Frühere Arbeiten haben sich lediglich mit einem statischen Hintergrund-Level beschäftigt, nicht aber mit Ducking. Dieses Paper analysiert daher zunächst gebräuchliche Ducking-Methoden aus einer Stichprobe mehrerer TV-Dokumentationen, und dann die Ergebnisse eines subjektiven Tests, den Alex Freke-Morin im Rahmen seiner Abschlussarbeit am Fraunhofer IIS durchgeführt hat. Hier wurden die Vorlieben von 22 Probanden mit normalem Gehör (elf davon Experten, z.B. Toningenieure) betreffend der Lautheitsunterschiede zwischen Sprache und Hintergrund beim Ducking untersucht. Außerdem wurden Arbeiten, die sich mit ähnlichen Themen beschäftigen, analysiert und mit den eigenen Ergebnissen verglichen.

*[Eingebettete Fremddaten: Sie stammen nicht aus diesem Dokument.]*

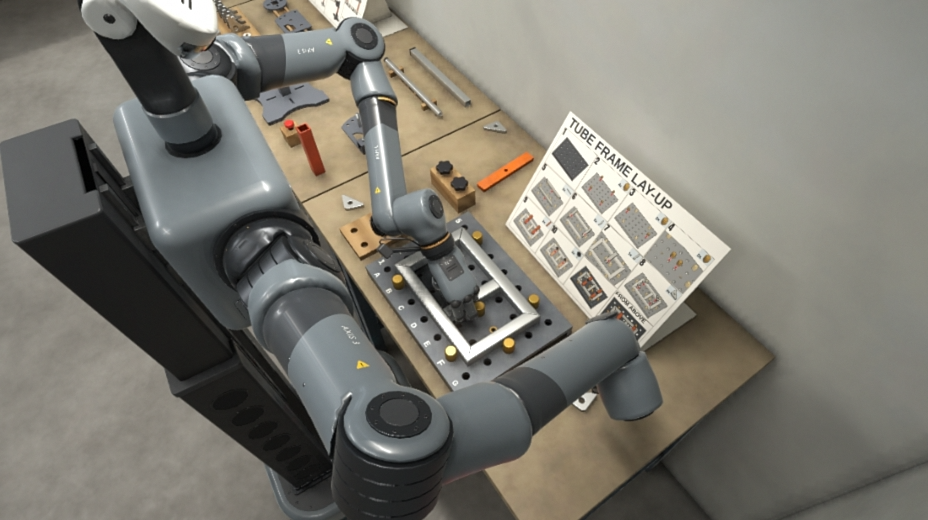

Eines der hervorstechendsten Ergebnisse des Tests zeigt, dass ein signifikanter Unterschied zwischen den Präferenzen der Experten und Nicht-Experten besteht. Im Durchschnitt bevorzugen die Nicht-Experten Lautheitsunterschiede, die vier LU (loudness units) höher liegen als die präferierten Werte der Experten – letztere produzieren bekanntlich die Audiomixes. Auf diesen Resultaten aufbauend empfehlen die Autoren für einen ästhetisch zufriedenstellenden Standard-Mix mit gleichzeitig klarer Sprache einen Lautheitsunterschied von mindestens 10 LU wenn Musik den Hintergrund bildet, und 15 LU für mit Atmosphäre unterlegtem Kommentar.

“Es gibt so viele Beispiele im TV, die unter diesen Werten bleiben und bei denen darum der Hintergrund sehr laut ist. Das mag zwar wirklich toll gemacht und unterhaltsam sein, aber es ist dann keine Überraschung, wenn die Verständlichkeit nach unten geht. Ein lauter Hintergrund aus künstlerischen Gründen ist absolut in Ordnung, aber Toningenieure müssen sich darüber im Klaren sein, dass sie damit einen Teil der Zuschauer verlieren können – außer diese nutzen zuhause die MPEG-H-Technologie“, schlussfolgert Autor Matteo Torcoli.

Das ausgezeichnete Paper ist als „Open Access“-Dokument in der AES e-Bibliothek verfügbar.